Senate version of school funding restructuring moves to Assembly

Legislative action Thursday clears the way for California schools to begin statewide student testing based on the new common core curriculum beginning in the spring of 2015.

The move comes in the wake of Gov. Jerry Brown's revised May budget proposal to set aside $1 billion next year to help local school boards buy new instructional materials, provide new training for teachers and fill technology needs in order to support and implement the new common core standards.

Those standards, which have been embraced by 45 other states, were actually adopted in California almost three years ago - but until now there was no money to help districts make the transition.

Thursday, however, the state Assembly approved AB 1186 by Assemblywoman Susan Bonilla, D-Concord, that will provide distribution of the $1 billion in common core money to districts based on average daily attendance.

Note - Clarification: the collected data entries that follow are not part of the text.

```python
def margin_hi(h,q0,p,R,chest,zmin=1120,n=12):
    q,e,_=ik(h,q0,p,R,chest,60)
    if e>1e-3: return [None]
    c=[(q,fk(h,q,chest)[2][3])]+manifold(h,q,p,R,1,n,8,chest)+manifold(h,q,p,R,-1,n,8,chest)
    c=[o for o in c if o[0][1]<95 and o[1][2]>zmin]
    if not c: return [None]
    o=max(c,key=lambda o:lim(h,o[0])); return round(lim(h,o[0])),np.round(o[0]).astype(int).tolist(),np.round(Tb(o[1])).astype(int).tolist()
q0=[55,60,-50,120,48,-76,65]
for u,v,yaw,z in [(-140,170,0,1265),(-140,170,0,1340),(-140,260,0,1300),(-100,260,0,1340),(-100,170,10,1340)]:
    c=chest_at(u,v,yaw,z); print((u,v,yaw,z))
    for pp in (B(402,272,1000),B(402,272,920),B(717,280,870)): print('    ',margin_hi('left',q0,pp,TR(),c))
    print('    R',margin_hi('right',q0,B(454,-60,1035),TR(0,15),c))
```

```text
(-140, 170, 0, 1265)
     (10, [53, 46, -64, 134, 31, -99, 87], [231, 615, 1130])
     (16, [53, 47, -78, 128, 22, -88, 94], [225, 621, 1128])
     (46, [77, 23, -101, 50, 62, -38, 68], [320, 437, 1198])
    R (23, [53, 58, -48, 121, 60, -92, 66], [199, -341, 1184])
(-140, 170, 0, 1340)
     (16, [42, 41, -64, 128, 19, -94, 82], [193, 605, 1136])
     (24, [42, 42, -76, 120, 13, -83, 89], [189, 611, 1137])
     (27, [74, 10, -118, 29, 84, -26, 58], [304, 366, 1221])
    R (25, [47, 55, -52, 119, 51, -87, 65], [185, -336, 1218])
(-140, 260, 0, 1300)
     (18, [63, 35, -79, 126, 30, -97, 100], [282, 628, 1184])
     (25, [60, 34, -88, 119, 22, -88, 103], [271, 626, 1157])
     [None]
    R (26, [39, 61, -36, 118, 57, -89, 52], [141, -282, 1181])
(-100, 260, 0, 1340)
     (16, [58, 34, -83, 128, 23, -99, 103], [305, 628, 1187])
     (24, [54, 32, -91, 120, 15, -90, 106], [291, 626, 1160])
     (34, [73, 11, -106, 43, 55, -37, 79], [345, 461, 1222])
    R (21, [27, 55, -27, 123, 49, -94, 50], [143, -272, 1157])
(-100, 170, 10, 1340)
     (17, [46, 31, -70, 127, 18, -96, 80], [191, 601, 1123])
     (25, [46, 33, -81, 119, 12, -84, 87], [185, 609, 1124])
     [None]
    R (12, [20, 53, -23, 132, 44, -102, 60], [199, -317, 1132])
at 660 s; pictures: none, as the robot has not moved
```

Perhaps more important, however, was agreement in the state Senate to support the 2014-15 school year as the start for new student testing on common core curriculum.

It is time that we stop testing students using antiquated fill in the bubble' forms, and begin to align our assessment methods with standards that will better prepare students for college and careers," Bonilla said in a statement Thursday.

Her bill, AB 484, which also won passage out of the state Assembly on Thursday, would suspend the current Standardized Testing and Reporting program - or STAR - as of July, 2013.

In its place, beginning in 2014-15, would be computer-based assessments aligned with the common core standards.

Rival legislation from state Sen. Carol Liu, D-La Canada-Flintridge, would have extended the STAR testing until at least 2016 - giving schools more time to make the transition.

But with the governor's commitment of substantial one-time money to help with the transition, opposition to the early start date has largely fallen away.

This week, the state Senate passed a new version of the Liu bill that no longer included any reference to the sunset of the STAR.

The amended version of SB 247 continues to call for the termination of standardized testing for second graders.

That version is now pending in the state Assembly.

As a result, Bonilla's 484 becomes the only legislative vehicle for moving the state from the STAR tests to the new computer-based assessments.

The new tests are being developed by a consortium of states - the Smarter Balanced Assessment Consortium, of which California is one of the leaders. Pilot testing of the assessment has already begun both here and in other member states.

The Bonilla bill still faces some political challenge. Key statewide education groups have voiced concern that AB 484 would suspend all assessments except those required for federal accountability purposes or used for the Early Assessment Program.

Some critics have said such a suspension would result in major gaps in knowledge about student performance, including the progress of students in early elementary grades, students learning English, students with disabilities and high school students.

The new testing system would be known as California Measurement of Academic Performance and Progress for the 21st Century, or CalMAPP21.

If adopted, testing in the second grade would be eliminated as well as testing now administrated to newly-arrived Spanish-speaking students.